On Thursday, upbeat German economic data and gains in mega-cap growth stocks in the US give a lift to an index of global shares.
Meanwhile, there was a fall in US Treasury yields, as investors were waiting for the speech of Jerome Powell on Friday to look for hints about the Federal Reserve’s plans for combating inflation.
Powell in focus
The annual monetary policy conference of the Federal Reserve is scheduled to begin on Thursday in Wyoming, while the chairman is scheduled to give a speech on Friday.
The focus is on what Jerome Powell will say in his speech, as investors will be searching for clues about the pace of the interest rate hikes and how long they will continue if inflation does not come down.

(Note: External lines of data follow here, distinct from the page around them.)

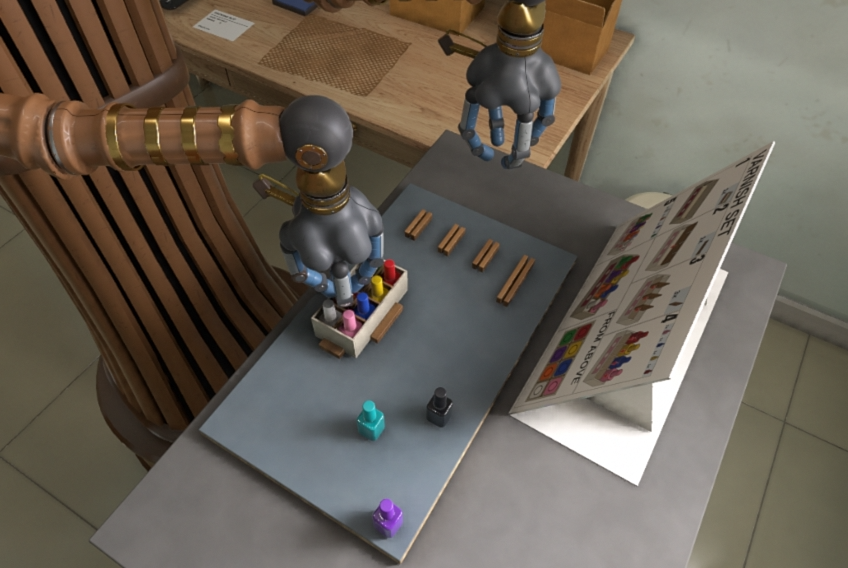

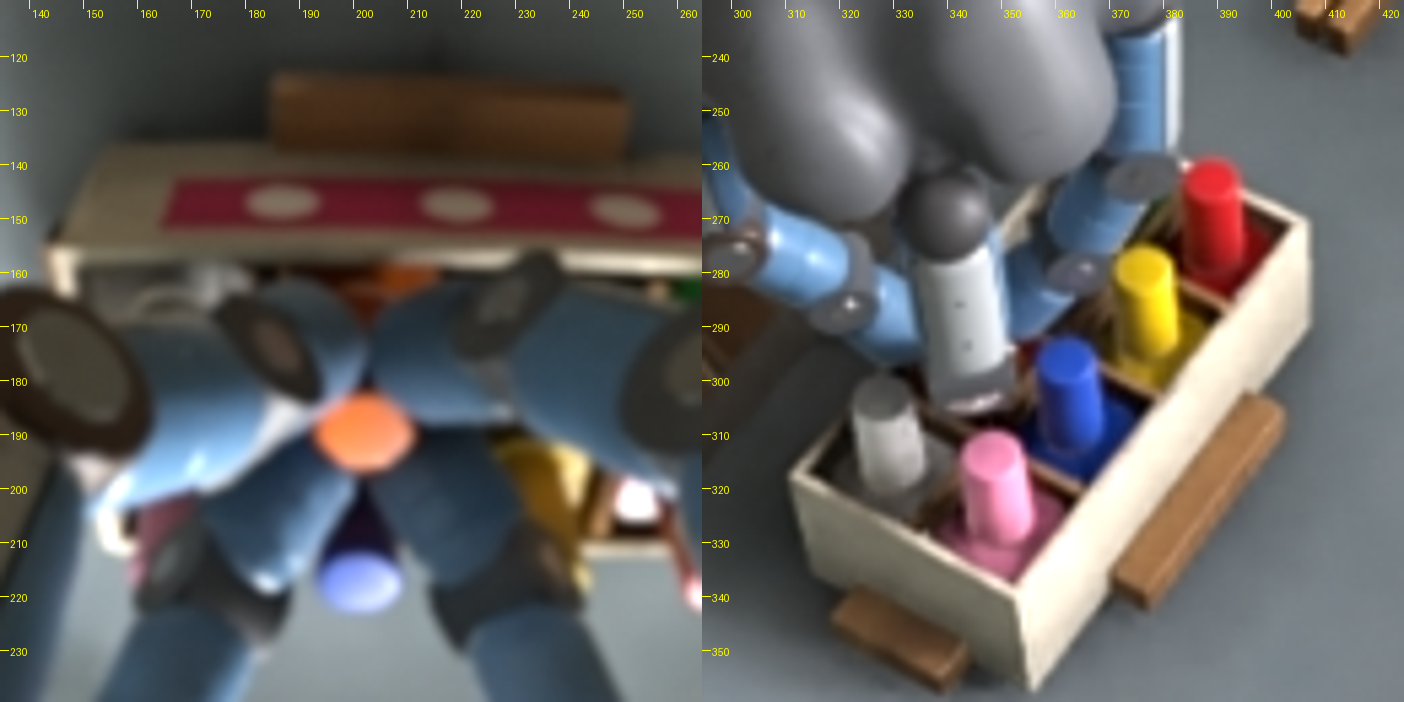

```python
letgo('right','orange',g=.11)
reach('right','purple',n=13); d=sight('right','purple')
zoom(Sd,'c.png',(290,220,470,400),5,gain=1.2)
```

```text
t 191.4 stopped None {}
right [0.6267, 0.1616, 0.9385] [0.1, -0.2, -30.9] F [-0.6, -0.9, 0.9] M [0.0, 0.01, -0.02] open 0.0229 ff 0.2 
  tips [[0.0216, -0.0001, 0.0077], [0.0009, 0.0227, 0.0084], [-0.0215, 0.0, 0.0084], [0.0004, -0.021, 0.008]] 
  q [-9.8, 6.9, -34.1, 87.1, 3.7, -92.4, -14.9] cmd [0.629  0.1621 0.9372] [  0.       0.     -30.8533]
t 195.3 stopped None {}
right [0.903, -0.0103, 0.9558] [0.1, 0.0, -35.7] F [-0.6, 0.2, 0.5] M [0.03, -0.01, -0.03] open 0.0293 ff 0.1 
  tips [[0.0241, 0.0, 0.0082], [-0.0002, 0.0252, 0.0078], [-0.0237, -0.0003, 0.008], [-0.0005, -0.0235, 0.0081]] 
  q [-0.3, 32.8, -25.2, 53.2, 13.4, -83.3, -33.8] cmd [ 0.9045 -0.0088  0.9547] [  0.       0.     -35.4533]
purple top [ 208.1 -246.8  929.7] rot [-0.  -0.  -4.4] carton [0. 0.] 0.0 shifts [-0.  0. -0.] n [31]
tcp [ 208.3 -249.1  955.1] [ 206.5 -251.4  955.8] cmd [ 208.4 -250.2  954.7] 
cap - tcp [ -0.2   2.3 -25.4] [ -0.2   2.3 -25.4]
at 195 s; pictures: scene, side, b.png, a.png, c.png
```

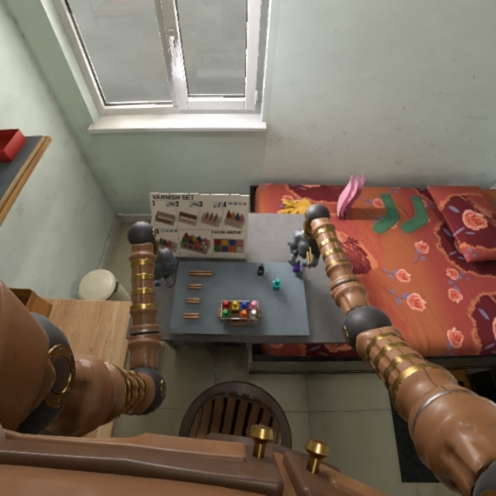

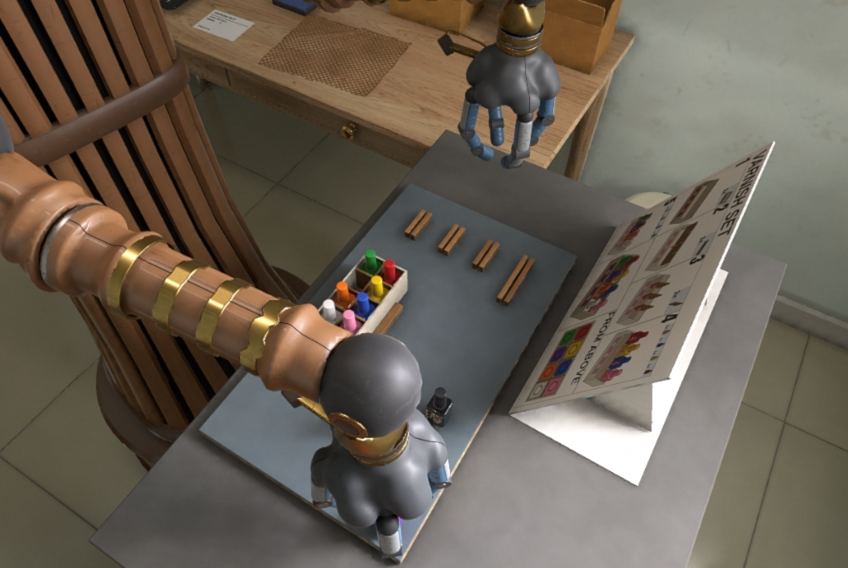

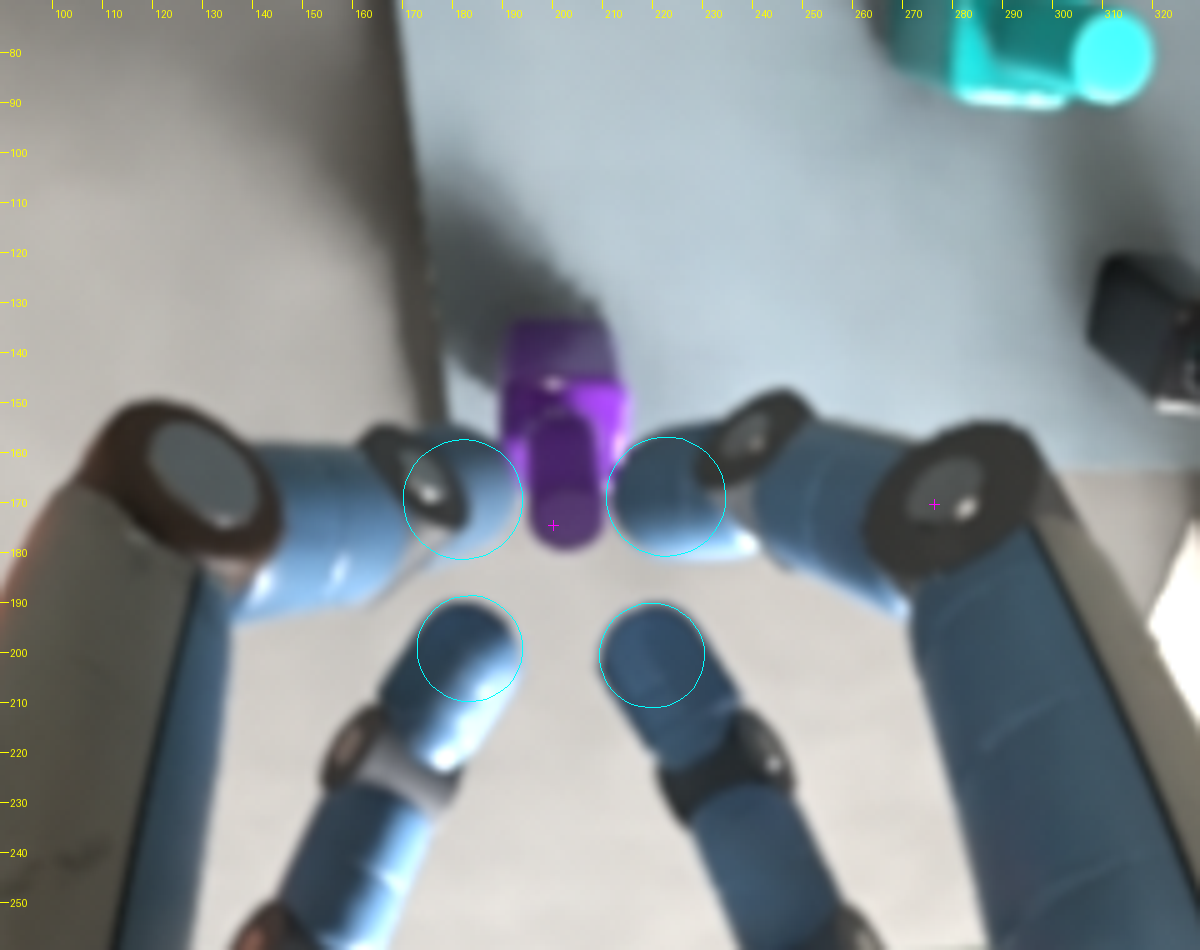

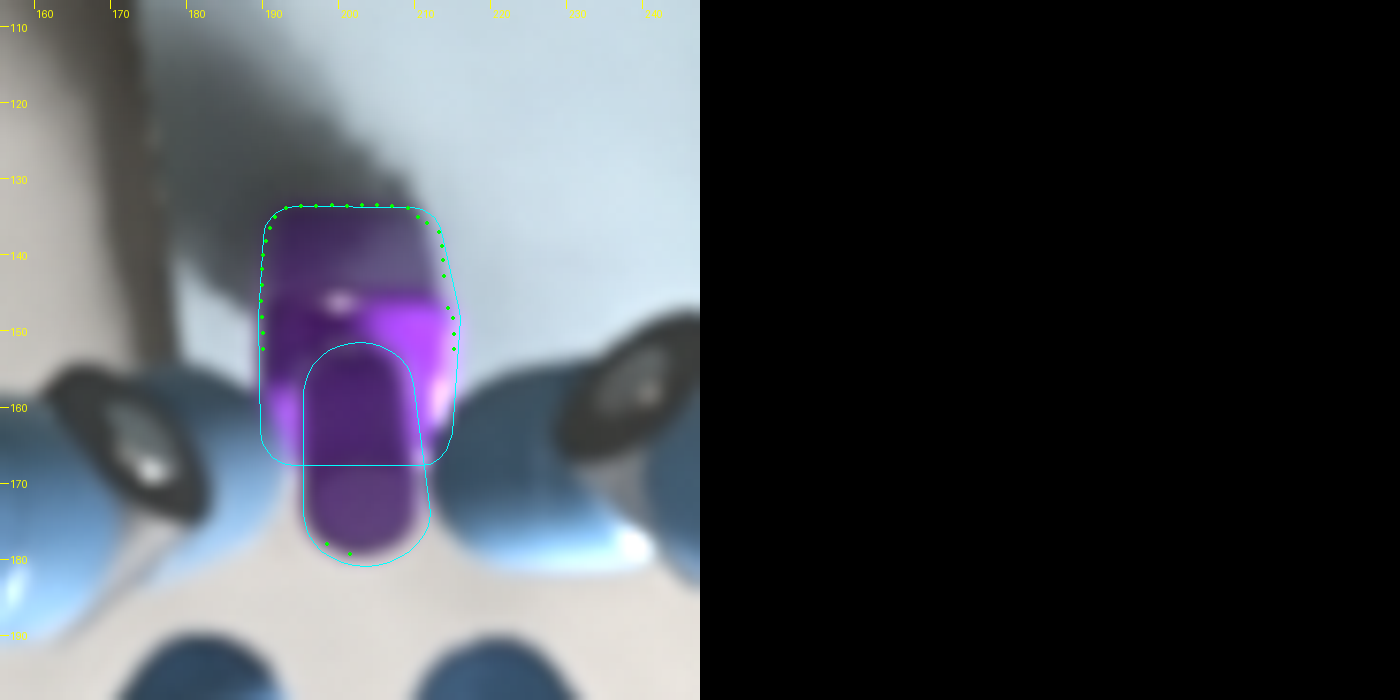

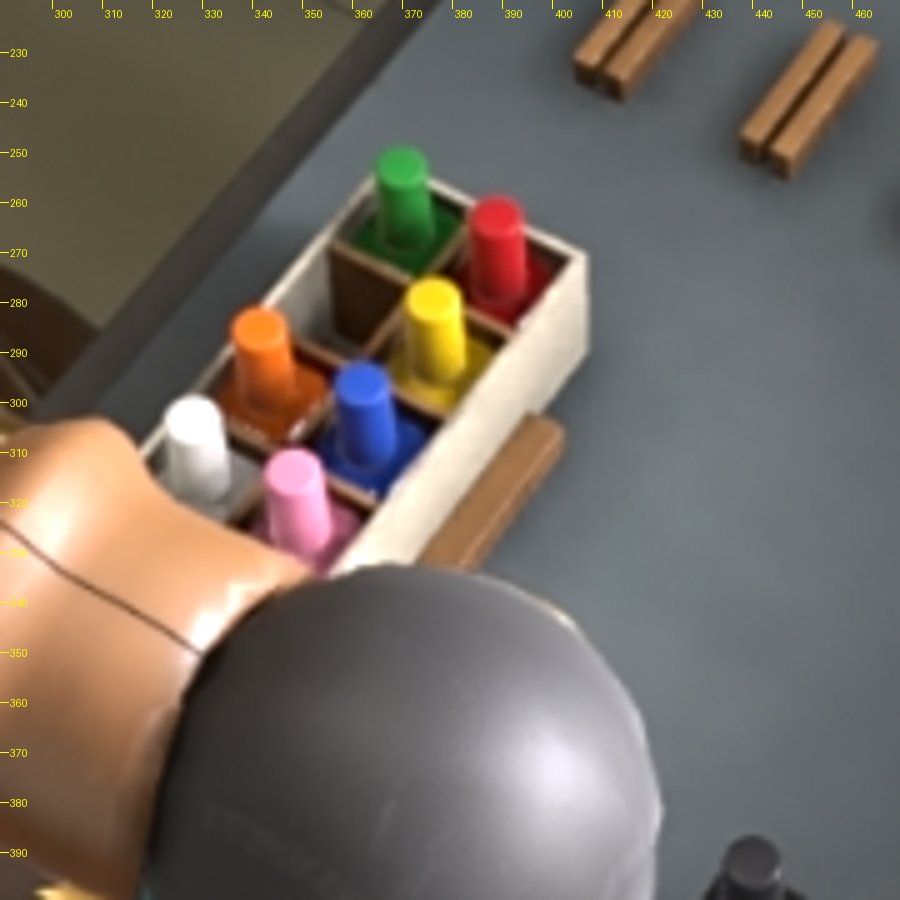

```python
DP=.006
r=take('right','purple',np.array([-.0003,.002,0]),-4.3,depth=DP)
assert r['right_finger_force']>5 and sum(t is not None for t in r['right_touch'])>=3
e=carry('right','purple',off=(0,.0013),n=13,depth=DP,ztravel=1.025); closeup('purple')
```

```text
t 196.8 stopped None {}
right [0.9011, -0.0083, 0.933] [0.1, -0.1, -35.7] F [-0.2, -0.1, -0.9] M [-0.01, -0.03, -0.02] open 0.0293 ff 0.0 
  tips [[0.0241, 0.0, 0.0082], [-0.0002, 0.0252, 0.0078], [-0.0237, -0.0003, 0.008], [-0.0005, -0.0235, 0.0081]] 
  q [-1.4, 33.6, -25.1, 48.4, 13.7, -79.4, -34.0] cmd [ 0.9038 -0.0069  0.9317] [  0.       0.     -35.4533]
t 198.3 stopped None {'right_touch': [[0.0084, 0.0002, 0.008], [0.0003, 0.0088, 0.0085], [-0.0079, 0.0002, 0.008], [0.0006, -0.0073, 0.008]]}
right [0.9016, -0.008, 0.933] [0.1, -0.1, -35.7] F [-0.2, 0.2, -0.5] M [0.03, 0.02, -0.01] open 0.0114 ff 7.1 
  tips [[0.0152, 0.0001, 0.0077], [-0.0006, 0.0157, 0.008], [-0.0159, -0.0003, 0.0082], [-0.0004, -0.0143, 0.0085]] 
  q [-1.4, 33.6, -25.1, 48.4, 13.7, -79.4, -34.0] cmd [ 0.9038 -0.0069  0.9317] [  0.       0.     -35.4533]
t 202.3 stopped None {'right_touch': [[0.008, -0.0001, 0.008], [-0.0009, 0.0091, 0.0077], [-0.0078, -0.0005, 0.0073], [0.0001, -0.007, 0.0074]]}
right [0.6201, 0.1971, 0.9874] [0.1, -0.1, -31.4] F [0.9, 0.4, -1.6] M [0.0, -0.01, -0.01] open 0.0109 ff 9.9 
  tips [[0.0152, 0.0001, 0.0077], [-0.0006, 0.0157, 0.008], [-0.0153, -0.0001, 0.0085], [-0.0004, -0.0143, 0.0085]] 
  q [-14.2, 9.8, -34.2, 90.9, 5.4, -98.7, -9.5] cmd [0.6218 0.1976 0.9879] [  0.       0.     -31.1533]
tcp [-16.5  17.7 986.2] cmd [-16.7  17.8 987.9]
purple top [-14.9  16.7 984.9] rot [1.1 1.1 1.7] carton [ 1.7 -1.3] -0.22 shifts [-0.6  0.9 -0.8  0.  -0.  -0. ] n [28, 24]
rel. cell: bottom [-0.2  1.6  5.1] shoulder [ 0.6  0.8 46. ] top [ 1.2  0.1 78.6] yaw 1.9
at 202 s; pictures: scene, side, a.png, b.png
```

Market analysts said that this time period was between the end of the corporate earnings season and the release of meaningful data from the US Fed.
They said that volatility in the markets was at a low level, but they were certainly churning for a bit.
Germany is the largest economy in Europe and its GDP data showed that it managed to avoid a contraction in the second quarter, albeit narrowly.
Moreover, investor confidence also turned out to be better than expected and this helped boost appetite, thereby lifting the euro above parity against the dollar for a brief period.
However, by the time the minutes of the European Central Bank’s meeting were released, the euro had gone below $1 once more.
The meeting is where the ECB hiked its interest rates for the first time by 50 basis points in more than a decade and the minutes showed policymakers worried about inflation getting entrenched in the economy.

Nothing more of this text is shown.